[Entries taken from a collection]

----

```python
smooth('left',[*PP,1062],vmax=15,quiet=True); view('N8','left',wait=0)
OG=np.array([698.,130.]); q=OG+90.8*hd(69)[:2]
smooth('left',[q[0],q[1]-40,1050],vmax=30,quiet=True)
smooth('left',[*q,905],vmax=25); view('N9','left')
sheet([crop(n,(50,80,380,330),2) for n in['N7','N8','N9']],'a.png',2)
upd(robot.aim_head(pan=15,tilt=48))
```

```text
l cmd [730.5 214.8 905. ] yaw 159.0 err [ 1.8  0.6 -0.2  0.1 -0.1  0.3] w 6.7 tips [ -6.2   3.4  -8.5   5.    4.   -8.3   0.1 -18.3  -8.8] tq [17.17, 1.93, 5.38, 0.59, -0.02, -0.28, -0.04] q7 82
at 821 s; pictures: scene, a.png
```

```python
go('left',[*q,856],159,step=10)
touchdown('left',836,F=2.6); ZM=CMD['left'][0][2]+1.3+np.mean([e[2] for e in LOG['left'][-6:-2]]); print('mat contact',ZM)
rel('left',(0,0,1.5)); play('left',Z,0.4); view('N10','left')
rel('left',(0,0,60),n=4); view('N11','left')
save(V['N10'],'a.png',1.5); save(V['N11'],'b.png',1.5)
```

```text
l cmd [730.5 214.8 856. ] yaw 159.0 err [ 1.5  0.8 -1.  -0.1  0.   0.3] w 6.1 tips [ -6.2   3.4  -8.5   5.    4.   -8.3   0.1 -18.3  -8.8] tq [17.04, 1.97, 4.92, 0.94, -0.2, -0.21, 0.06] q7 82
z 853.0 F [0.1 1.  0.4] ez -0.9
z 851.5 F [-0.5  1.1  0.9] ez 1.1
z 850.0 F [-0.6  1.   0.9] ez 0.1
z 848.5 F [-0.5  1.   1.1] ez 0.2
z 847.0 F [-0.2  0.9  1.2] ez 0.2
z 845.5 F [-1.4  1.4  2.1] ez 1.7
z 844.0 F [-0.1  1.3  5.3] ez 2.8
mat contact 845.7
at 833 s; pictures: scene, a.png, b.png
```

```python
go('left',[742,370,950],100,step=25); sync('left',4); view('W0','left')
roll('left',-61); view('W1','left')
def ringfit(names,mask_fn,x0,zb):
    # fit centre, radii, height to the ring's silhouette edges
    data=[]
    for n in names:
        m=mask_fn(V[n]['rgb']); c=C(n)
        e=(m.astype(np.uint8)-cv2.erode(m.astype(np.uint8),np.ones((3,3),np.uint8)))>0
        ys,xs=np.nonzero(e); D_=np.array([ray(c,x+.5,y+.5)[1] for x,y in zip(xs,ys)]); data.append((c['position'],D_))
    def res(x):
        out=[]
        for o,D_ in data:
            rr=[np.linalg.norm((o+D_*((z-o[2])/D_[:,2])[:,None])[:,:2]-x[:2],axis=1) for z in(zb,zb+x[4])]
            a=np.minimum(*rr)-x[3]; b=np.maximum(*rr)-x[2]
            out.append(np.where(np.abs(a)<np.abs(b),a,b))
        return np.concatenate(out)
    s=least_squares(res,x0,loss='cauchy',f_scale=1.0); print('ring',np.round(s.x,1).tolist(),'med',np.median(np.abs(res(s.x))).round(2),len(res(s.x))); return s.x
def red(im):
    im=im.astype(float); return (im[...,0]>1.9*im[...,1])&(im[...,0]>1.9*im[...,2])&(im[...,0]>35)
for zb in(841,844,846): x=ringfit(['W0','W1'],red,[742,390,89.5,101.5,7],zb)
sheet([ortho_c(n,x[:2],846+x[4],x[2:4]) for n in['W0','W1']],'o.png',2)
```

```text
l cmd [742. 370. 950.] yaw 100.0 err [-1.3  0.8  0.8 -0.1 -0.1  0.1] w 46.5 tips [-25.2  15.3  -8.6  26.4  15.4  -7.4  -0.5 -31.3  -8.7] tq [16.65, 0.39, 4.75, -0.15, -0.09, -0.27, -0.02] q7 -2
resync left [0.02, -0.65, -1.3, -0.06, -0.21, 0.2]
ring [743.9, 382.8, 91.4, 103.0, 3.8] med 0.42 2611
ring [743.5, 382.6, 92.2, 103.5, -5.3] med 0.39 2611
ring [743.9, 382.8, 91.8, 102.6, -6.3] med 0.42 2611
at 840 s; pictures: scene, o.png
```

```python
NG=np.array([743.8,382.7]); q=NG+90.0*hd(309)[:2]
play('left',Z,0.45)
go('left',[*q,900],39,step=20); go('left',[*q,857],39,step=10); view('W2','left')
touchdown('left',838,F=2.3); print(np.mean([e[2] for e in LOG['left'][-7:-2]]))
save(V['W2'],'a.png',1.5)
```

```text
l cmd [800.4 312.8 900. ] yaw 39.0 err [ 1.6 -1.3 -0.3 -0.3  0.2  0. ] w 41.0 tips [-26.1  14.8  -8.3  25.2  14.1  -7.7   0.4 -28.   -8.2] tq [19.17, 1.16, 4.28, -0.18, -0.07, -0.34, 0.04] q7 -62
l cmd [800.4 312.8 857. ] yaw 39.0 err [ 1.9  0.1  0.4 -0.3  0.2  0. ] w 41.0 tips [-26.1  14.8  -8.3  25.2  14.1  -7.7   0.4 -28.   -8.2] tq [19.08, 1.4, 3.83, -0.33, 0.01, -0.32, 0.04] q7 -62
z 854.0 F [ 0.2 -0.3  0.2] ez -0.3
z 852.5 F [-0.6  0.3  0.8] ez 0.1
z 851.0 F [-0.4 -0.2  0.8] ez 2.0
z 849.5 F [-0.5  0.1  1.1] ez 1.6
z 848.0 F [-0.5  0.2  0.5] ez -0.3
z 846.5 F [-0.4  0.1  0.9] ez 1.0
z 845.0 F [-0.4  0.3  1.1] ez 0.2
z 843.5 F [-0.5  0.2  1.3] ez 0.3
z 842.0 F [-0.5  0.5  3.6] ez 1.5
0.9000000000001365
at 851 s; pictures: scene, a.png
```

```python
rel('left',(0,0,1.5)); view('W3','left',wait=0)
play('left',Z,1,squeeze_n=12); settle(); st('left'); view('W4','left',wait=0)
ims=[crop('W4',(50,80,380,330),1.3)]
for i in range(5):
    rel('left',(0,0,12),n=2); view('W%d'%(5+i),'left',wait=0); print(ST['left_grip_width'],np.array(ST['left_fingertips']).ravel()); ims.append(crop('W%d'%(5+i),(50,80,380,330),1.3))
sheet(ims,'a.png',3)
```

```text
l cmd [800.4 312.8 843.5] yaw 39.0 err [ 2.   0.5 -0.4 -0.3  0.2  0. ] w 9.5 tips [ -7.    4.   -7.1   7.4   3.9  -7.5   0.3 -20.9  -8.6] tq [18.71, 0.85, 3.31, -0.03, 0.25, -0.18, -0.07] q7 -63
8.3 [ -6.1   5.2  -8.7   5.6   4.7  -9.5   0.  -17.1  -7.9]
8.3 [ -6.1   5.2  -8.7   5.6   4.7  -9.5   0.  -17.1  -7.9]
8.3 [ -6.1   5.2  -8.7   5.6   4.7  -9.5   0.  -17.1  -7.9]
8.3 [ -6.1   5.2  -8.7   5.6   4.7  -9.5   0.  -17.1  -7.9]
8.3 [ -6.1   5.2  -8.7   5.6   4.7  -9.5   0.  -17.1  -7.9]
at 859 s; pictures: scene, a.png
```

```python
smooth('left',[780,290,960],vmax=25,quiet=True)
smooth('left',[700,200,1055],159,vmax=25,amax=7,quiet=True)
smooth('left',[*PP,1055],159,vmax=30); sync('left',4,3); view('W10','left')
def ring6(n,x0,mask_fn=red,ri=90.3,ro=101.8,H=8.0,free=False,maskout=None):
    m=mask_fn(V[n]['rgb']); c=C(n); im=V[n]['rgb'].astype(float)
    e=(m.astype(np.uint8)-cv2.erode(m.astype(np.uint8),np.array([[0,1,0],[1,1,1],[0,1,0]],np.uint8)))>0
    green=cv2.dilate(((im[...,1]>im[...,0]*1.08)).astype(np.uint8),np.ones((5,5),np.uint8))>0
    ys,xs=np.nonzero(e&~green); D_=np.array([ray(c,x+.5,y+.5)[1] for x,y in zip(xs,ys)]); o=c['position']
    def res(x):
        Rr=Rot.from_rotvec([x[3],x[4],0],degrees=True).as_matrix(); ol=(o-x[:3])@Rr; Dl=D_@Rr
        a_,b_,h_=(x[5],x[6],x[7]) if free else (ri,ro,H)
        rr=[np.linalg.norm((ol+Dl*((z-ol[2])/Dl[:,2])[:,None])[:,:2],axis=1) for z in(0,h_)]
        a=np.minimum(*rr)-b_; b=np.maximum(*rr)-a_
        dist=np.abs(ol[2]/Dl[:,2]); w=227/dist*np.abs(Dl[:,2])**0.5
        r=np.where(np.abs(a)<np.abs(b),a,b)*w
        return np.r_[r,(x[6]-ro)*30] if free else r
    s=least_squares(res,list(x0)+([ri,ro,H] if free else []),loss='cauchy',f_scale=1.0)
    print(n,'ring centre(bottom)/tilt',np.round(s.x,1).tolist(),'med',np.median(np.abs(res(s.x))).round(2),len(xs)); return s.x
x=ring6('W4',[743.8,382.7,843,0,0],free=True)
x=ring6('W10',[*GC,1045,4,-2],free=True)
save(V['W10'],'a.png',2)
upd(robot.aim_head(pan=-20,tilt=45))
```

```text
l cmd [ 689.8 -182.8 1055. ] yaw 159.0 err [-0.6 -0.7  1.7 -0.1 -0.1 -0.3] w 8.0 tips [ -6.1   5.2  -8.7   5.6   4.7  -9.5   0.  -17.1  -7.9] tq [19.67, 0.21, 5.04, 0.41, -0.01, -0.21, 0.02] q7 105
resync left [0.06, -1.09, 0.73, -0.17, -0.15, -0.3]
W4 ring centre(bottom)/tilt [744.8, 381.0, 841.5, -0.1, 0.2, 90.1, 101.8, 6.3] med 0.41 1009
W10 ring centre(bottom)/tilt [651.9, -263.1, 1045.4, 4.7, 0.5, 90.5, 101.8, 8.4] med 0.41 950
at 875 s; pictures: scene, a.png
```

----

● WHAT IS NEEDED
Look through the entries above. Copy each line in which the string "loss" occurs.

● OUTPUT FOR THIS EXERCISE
    s=least_squares(res,x0,loss='cauchy',f_scale=1.0); print('ring',np.round(s.x,1).tolist(),'med',np.median(np.abs(res(s.x))).round(2),len(res(s.x))); return s.x
    s=least_squares(res,list(x0)+([ri,ro,H] if free else []),loss='cauchy',f_scale=1.0)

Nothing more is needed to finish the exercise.